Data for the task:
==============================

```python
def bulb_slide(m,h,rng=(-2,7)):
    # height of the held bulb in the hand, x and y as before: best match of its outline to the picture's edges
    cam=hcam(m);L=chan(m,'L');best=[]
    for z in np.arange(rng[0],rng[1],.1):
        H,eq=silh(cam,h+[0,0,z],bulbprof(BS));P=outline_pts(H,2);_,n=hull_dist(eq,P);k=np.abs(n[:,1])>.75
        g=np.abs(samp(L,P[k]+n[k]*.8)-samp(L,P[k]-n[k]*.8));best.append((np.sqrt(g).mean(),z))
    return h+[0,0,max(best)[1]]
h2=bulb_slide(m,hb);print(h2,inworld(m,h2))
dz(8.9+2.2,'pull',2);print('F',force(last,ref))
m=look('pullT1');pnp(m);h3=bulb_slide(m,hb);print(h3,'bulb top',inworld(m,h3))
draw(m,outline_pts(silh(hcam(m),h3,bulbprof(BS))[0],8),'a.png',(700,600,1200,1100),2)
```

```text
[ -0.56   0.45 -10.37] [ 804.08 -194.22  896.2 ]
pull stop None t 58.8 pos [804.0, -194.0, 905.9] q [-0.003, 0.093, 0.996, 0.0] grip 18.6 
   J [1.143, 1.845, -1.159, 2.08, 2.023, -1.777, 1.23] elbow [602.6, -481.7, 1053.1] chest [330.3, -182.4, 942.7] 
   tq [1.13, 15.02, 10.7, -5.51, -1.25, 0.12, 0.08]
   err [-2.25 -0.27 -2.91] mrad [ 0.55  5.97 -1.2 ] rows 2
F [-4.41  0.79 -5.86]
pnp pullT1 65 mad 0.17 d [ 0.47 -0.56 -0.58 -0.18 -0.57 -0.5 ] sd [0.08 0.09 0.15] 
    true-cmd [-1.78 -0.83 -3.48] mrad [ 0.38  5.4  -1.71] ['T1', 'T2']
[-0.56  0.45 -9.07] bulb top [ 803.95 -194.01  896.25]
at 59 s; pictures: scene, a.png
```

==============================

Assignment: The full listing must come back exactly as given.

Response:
```python
def bulb_slide(m,h,rng=(-2,7)):
    # height of the held bulb in the hand, x and y as before: best match of its outline to the picture's edges
    cam=hcam(m);L=chan(m,'L');best=[]
    for z in np.arange(rng[0],rng[1],.1):
        H,eq=silh(cam,h+[0,0,z],bulbprof(BS));P=outline_pts(H,2);_,n=hull_dist(eq,P);k=np.abs(n[:,1])>.75
        g=np.abs(samp(L,P[k]+n[k]*.8)-samp(L,P[k]-n[k]*.8));best.append((np.sqrt(g).mean(),z))
    return h+[0,0,max(best)[1]]
h2=bulb_slide(m,hb);print(h2,inworld(m,h2))
dz(8.9+2.2,'pull',2);print('F',force(last,ref))
m=look('pullT1');pnp(m);h3=bulb_slide(m,hb);print(h3,'bulb top',inworld(m,h3))
draw(m,outline_pts(silh(hcam(m),h3,bulbprof(BS))[0],8),'a.png',(700,600,1200,1100),2)
```

```text
[ -0.56   0.45 -10.37] [ 804.08 -194.22  896.2 ]
pull stop None t 58.8 pos [804.0, -194.0, 905.9] q [-0.003, 0.093, 0.996, 0.0] grip 18.6 
   J [1.143, 1.845, -1.159, 2.08, 2.023, -1.777, 1.23] elbow [602.6, -481.7, 1053.1] chest [330.3, -182.4, 942.7] 
   tq [1.13, 15.02, 10.7, -5.51, -1.25, 0.12, 0.08]
   err [-2.25 -0.27 -2.91] mrad [ 0.55  5.97 -1.2 ] rows 2
F [-4.41  0.79 -5.86]
pnp pullT1 65 mad 0.17 d [ 0.47 -0.56 -0.58 -0.18 -0.57 -0.5 ] sd [0.08 0.09 0.15] 
    true-cmd [-1.78 -0.83 -3.48] mrad [ 0.38  5.4  -1.71] ['T1', 'T2']
[-0.56  0.45 -9.07] bulb top [ 803.95 -194.01  896.25]
at 59 s; pictures: scene, a.png
```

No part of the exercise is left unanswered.